В-третьих, представления фарисеев о воскресении, тем не менее, были определенным образом и последовательно видоизменены, что мы видели в изучаемых текстах, в частности, в двух аспектах [1483]. (1) Воскресение как эсхатологическое событие разделено надвое (вначале - Иисус, потом, по его возвращении, весь его народ, - еще одно деление второго момента в Откр 20 не меняет это положение) [1484]. (2) Природа будущего воскресшего тела описывается яснее: оно неподвластно умиранию или распаду, а это требует преображения не только умерших, но и оставшихся в живых. Такую новую форму воплощения трудно описать, но мы можем, по меньшей мере, предложить для нее «этикетку». Слова «трансфизический», кажется, не существует (хотя легко думать, что какой-нибудь изобретательный исследователь онтологических теорий уже давно его применяет), и я предлагаю поместить его между словами трансферт и трансфокатор в «Оксфордском словаре английских слов» (Oxford English Dictionary) [1485]. «Транс-» подразумевает сокращение от «трансформированный, преображенный». Термин «трансфизический» не должен описывать в подробностях, что это за тело, которым, как предполагали первые христиане, уже обладал Иисус, веря, что и сами они в конце концов обретут его. Он и не претендовал на объяснение, как такой феномен может возникнуть. Это просто наклеивает «этикетку» (надеюсь, не бесполезную) на доступное изучению представление первых христиан о теле, которое является совершенно физическим, но значительно отличается от теперешнего. Главное же отличие, которое они, похоже, видели, заключалось в том, что это новое тело не подвержено тлению, - и мы даже можем добавить, что оно будет не менее физическое, чем нынешнее, напоминая что-то вроде тени или призрака, но более. «Не совлечься, но облечься полнее». Нам, историкам, может быть, трудно вообразить подобное. Но опять же, как историкам, нам не следует удерживаться от подтверждения того, о чем говорили первые христиане. Они не говорили о бестелесном, «духовном» посмертии. Если бы они того хотели, так они располагали иными доступными словами для выражения своих мыслей, как и мы сегодня. Нам не следует переносить на других ограниченность нашего собственного воображения [1486].

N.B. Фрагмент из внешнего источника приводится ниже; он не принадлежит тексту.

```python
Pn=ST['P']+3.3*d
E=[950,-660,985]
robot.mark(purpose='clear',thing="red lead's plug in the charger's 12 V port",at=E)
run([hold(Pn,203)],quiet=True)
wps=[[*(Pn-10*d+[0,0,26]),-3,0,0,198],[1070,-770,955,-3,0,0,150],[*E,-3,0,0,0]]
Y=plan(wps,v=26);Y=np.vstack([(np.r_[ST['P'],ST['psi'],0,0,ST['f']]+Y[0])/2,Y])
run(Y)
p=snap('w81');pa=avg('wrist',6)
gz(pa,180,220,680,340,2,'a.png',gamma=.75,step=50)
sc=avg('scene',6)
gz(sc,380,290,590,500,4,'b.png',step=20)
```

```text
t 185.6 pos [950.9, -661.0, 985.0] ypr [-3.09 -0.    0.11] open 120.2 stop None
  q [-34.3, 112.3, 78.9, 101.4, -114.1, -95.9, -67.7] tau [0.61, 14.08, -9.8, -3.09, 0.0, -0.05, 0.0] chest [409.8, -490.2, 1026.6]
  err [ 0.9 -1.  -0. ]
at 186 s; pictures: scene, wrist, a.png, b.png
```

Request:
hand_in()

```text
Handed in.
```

В-четвертых, хотя ранние христиане прибегали ко многим очевидно библейским текстам, чтобы выразить смысл происшедшего с Иисусом и того, чему надлежит произойти со всем его народом, они постоянно выбирали одни тексты и избегали иных. Например, практически не используется Дан. 12:1-3, столь созвучный, как мы можем думать, мысли первых христиан, не в последнюю очередь потому, что этот текст с силой утверждает оправдание для тех, кто умер за свою верность Богу [1487].

В-пятых, хотя в иудаизме идея воскресения использовалась, по меньшей мере, уже у Иезекииля (глава 37), в качестве метафоры, чтобы передать значение события ожидаемого возвращения из плена, такое метафорическое употребление совершенно чуждо ранним христианам. Оно заменено метафорическим употреблением понятия воскресения, а точнее сочетания понятий «умирание» и «восстание», для обозначения совсем других, хотя и не менее конкретных вещей, таких как крещение, святость телесной жизни и христианское свидетельство.

Данная глава, как и предыдущая вместе с предшествующей частью о Павле, ставит перед историком большой вопрос. Как объяснить внезапный подъем живого и многогранного движения, выросшего среди многообразия направлений иудаизма и вторгшегося в чрезвычайно пестрый мир языческих представлений, в рамках которого изо всех сил утверждается одно узкое направление веры - веры в то, что происходит с людьми после смерти, где оно становится базовым для некоторых других аспектов движения, но, несмотря на это, оно значительно, но последовательно видоизменяется в определенном направлении, что видно на примере большого количества текстов [1488]?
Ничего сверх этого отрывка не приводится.